After so many weeks of vampire movies, I thought a little good old fashioned horror might mix things up a bit. A Haunting in Salem was released in 2011 and stars Bill Oberst Jr., Courtney Abbiati and Jenna Stone. I peaked at the Amazon reviews before watching it and so I was prepared for it to completely suck. In the end, I don't think it was a bad movie, but it wasn't great. It was almost as if the director made the film using a checklist to ensure that the expected made it into the movie.
Wayne, a veteran who is suffering from PTSD moves his family to Salem, after being offered a job as a sheriff. This job comes with the bonus of free lodging. What he does not know is that every single sheriff who has occupied this home since the Salem witch trials has died in that house. If you are going to go with the whole haunted house motif, then the house should look legitimately creepy, instead of charming and welcoming. From the beautiful front porch, to the updated kitchen and gorgeous wood, I kept thinking about how much I would love to visit it. Perhaps it is because much of the movie is filmed in daylight and that does not exactly help to inspire fear.

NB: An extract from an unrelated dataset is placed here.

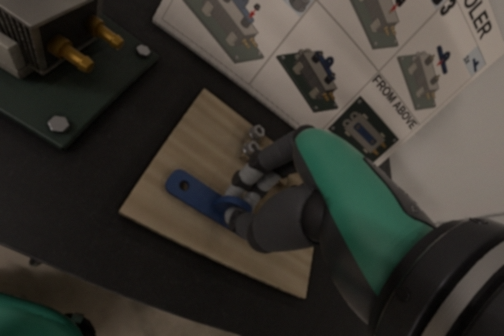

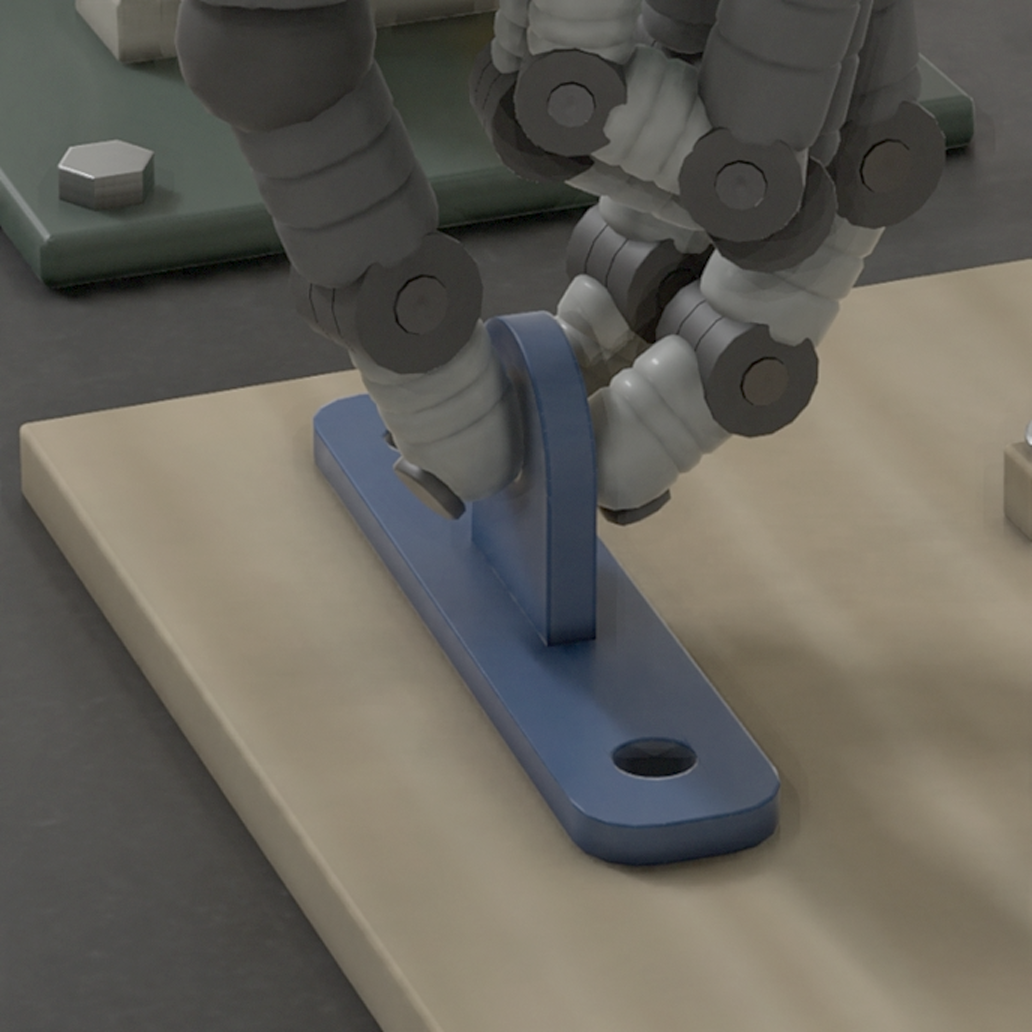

Wayne and his daughter Alli are the most effected by the house. The ghosts uses instant messenger to communicate with Alli, proving that though they died in the late 1600's, they have stayed updated with the times. Watching I kept wondering if they had a facebook page, and if they found the 140 character limit on Twitter limiting. Yes, I'm being an ass, but seriously, we never really find out the purpose behind the instant messages, and they feel like big huge reminders that the family is living in a haunted house, lest the viewer become distracted from this point.
Wayne sees visions of rotted faces, instead of the faces of his family. This results in two separate occasions of him accidentally hitting his children. These incidents encourage Carrie, Wayne's wife, to believe that he is having flashbacks that are PTSD related. When he claims to be fine, she pushes the point because she believes that he is in denial and needs treatment. Carrie quickly moves from suggesting that Wayne go to the VA hospital to moving out of the house with the kids.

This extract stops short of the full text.